Com a grana que investiram o Inter e o Delcyr Sonda, daria para comprar um outro meia atacante com técnica apurada e carreira ascendente. No Chile, no Uruguai, na Colômbia, talvez na Argentina. Nenhum deles, porém, teria o impacto de D’Ale. É um jogador que garante votos, que facilita a reeleição de Píffero. Lota aeroporto, atrai sócios, aumenta a média de público. Talvez até obrigue o Inter a adotar numeração fixa - de quem mais poderia ser a 10, senão dele?

A meia ofensiva não era agora uma prioridade. Depois de muitos anos, o clube achou o enganche que faltava - Alex, outrora lateral esquerdo e terceiro homem, resolveu assumir essa função. Faz com maestria, tem 21 gols no ano. Porém, tem passaporte italiano. Dificilmente ficará na janela de agosto. Daí a necessidade de investir numa outra referência técnica, de preferência com credenciais.

Falei anteriormente em meias com carreira ascendente. Procurei no google os meias atacantes argentinos que lembrava, jovens que se destacaram no campeonato local e na seleção sub20 - Di Maria, Lautaro Acosta. Na Europa, ambos. Há uma imensa dificuldade - mal surge, o jogador é repassado por cifras altíssimas. Robert Flores, uruguaio, encantou o país no Clausura. Isso foi algo como anteontem: hoje, está no River Plate argentino emprestado pelo Villarreal, dono do seu passe.

Assim, fica muito mais fácil trazer quem não deu certo por lá, como D’Alessandro. Foi atrás do dinheiro no time da Volkswagen, depois na Inglaterra e na província de Aragão. Ganhou muito, mas perdeu futebol. Ganhou marra, máscara, fama de jogador problemático - as brigas com Aimar, mais velho e melhor, não deixam mentir.

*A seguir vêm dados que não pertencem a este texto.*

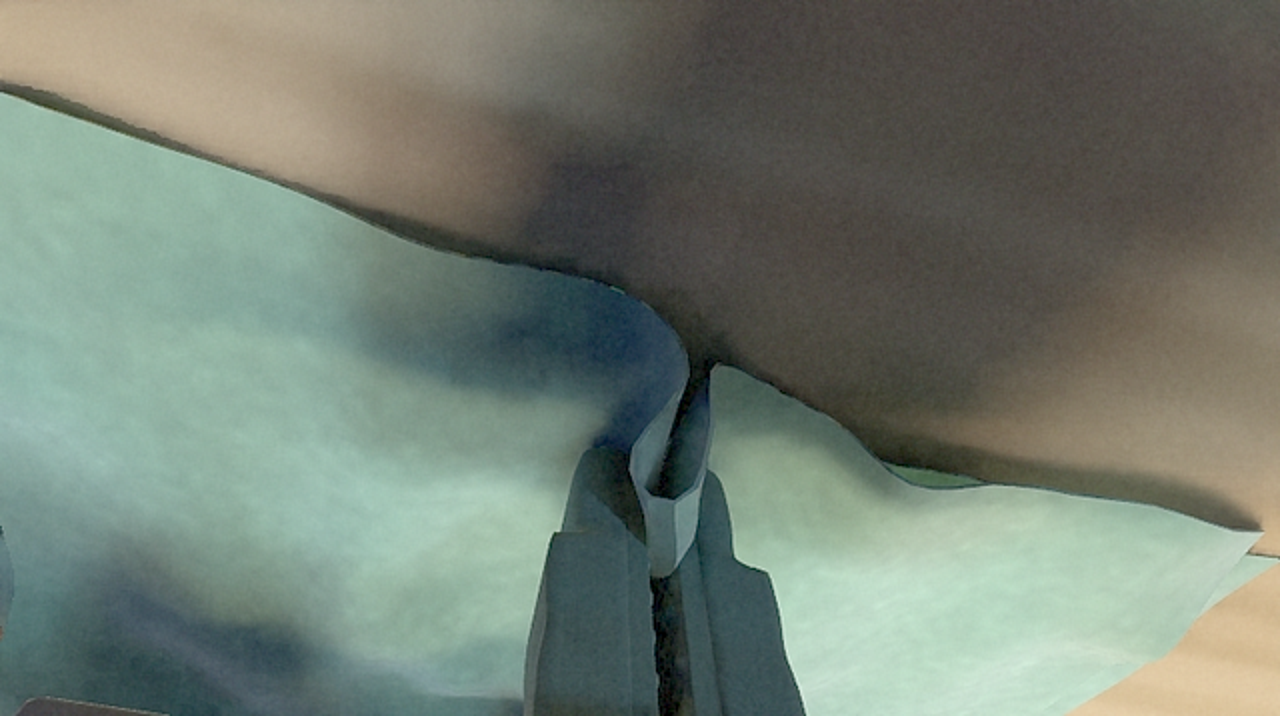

Pode não dar certo dentro de campo, o que é uma possibilidade pequena, devido à qualidade do time do Inter e ao nível dos atletas do campeonato. Roger, por exemplo, levava o Grêmio nas costas mesmo estando numa descendência técnica um pouco mais séria do que a de D’Ale. É improvável, porém, que não dará certo como imagem. O Inter investiu num poderoso reforço de marketing para mobilizar o clube a fim de disputar, e ganhar, a Libertadores no Centenário.

June 12, 2008

Conjectura

os diálogos abaixo foram invenção da minha cabeça, baseadas na lógica dos fatos correntes. Se não for verdade, se for inverossímil, gritem nos comentários.

quinta:
FC: “Píffero, o melhor treinador é o Tite”
VP: “Não gosto, e a torcida vai me matar pq é gremista”.

sexta:
FC: “Luigi, o meu treinador é o Tite, mas o Píffero não quer”.
GL: “O meu também. Vou tentar convencer o presidente.”

sábado:
GL: “O meu treinador e o do Carvalho, é o Tite. Topas?”
VP: “Nunca. Qualquer um. Até o Nelsinho.”

domingo:
GL: “Presidente disse nunca, até o Nelsinho serve.”
FC: “Ah é? Vamos ver.”

segunda:
FC, Rádio Gaúcha: “Nelsinho é um grande treinador e foi injustiçado no Inter”

terça:
VP: “Porra, de onde tiraram o Nelsinho?”
GL: “Ah, o Carvalho disse que tu gosta dele. Eu ainda prefiro o Tite. Mas é tu quem manda.”

ontem:
FC: “Viu? Perto do Nelsinho, o Tite é ídolo. A Gaúcha deu 90% a favor do meu treinador”.
VP: “Tá bom, vamos chamar. Mas com uma condição.”
FC: “Qual?”
VP: “Não sou eu quem vai aturar ele no vestiário. Vai ser tu.”

May 15, 2008

o que restou da Copa BR

Em primeiro lugar, uma lembrança:

time do Inter considerado ideal por Abel:
Renan; WM, Índio, Sorondo, Marcão; Edinho, Magrão, Guiñazu, Alex; Fernandão e Nilmar

time do Inter que levou o terceiro gol do Sport ontem:
Clemer; Bustos, Orozco, Danny e Derlei; Pessanha, Jonas, Guiñazu e Alex; Fernandão e Nilmar. Danny sairia para entrar Iarley, no desespero.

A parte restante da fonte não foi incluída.